Servirebbe anche oggi un ragionamento più ampio sulle leve ambientali della crescita. Molti ragionamenti che esulano dai temi strettamente economici – vita culturale, tolleranza, apertura – sono stati marginalizzati dal dibattito pur essendo centrali tanto quanto l’incentivo fiscale. Peraltro, l’Italia avrebbe parecchie carte da giocare, se mettesse a valore la qualità del vivere. Eppure, tutto questo è considerato superfluo, qualcosa di cui occuparsi quando tutto il resto va bene, laddove invece è la leva per cambiare modello di sviluppo, per ricominciare a crescere.
Spiegati meglio…
Pensa se dieci anni fa avessimo investito sulle filiere della cultura e dell’intrattenimento, sull’architettura, sul design. Sono settori che negli Stati Uniti, nello stesso periodo, hanno generato milioni di posti di lavoro. Forse avrebbero potuto attutire la grande crisi manifatturiera degli ultimi anni. Oggi invece non abbiamo altro che da rattoppare l’esistente.
Renzi parla spesso di visione, di futuro. Come giudichi il suo operato, fino a questo momento?
In questo momento vedo Renzi molto occupato da alcune importanti riforme strutturali – giustizia, lavoro, istituzioni – nodi che comunque il paese deve sciogliere. Molto sinceramente – e lo dico da persona che l’ha seguito parecchio, negli anni precedenti - mi sarei aspettata di più sulla valorizzazione dell’innovazione, sulle industrie emergenti, sui settori di frontiera. Nelle politiche economiche di crescita e di sviluppo per ora, sono un po’ delusa. Così come sui temi dell’apertura, della tolleranza, dei diritti civili e del progresso sociale. Tutte cose di cui ha parlato molto, ma, almeno per ora, fatto poco…

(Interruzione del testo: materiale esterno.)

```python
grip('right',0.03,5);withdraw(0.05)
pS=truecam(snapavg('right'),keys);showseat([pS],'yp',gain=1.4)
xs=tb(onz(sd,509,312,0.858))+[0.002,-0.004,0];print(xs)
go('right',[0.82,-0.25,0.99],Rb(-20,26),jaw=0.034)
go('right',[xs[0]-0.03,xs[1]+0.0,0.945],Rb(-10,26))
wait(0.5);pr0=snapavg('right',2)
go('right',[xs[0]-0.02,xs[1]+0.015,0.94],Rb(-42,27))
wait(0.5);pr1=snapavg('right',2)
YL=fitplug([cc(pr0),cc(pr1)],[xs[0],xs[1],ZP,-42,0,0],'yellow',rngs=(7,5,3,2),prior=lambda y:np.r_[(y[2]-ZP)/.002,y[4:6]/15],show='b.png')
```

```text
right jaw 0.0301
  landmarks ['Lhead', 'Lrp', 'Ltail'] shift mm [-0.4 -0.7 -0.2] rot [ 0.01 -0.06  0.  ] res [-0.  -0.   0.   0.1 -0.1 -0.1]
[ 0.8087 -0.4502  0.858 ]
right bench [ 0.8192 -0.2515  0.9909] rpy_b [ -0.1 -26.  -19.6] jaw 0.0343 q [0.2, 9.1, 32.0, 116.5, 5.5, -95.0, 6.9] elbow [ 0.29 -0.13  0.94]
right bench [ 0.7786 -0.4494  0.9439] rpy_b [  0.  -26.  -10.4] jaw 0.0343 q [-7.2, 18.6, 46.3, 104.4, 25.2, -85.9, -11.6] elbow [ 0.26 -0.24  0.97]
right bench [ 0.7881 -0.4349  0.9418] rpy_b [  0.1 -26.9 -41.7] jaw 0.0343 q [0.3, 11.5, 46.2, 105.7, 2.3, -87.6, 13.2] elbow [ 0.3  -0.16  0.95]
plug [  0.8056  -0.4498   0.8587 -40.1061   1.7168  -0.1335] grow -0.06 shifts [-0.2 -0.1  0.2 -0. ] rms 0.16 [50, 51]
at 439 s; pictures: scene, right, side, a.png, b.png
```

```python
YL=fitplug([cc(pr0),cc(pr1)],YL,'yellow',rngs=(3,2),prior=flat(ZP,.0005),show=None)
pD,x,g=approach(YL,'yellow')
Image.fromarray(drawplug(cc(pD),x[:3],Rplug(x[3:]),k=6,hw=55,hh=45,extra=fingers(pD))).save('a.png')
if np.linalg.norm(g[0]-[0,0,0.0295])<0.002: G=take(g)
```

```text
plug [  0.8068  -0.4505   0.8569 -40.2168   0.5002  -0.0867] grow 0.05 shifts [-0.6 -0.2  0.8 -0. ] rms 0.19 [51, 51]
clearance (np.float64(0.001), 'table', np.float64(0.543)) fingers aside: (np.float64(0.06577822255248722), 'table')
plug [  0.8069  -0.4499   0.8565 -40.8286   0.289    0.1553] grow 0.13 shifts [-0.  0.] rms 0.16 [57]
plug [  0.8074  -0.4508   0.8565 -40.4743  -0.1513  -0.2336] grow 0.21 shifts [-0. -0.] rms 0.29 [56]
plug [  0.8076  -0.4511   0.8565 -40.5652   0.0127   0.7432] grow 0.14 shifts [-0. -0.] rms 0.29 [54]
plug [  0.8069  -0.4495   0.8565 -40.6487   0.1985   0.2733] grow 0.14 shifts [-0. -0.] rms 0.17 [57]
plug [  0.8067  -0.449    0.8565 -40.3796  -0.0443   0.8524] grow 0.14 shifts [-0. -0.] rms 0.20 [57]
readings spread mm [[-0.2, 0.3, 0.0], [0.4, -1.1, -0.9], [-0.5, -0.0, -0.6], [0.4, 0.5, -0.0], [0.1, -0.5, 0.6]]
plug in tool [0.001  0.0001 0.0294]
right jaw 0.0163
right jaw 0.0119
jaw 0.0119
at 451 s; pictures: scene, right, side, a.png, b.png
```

C’è chi dice che all’Italia serva una politica industriale…
In Italia c’è sempre questo desiderio di intervento statalista. E per politica industriale tipicamente si intende questo: dei burocrati statali che decidono dove e come si deve sviluppare un cluster imprenditoriale, a chi dare fondi e incentivi e chi siano i nuovi Mark Zuckerberg,. Una concezione che mi fa rabbrividire.
L’Italia è ancora in tempo per sfornare il nuovo Mark Zuckerberg?
Io ambirei a inventarmi qualcosa di nostro che abbia una sua specificità e distintività. In California per esempio è cresciuta tantissimo anche la zona vicino a Los Angeles, che di tecnologico all’inizio aveva poco, ma che col tempo ha saputo far incontrare spettacolo e nuove tecnologie, sviluppando i new media, l’industria dei videogames,dell’intrattenimento. E pian piano si è diversificata. Oggi c’è persino un’importante industria biotecnologica. Ogni regione può attivare un dinamismo fondato sulle sue specificità e poi lasciare che lo sviluppo sia trainato dalla spontaneità dello spirito imprenditoriale più variegato.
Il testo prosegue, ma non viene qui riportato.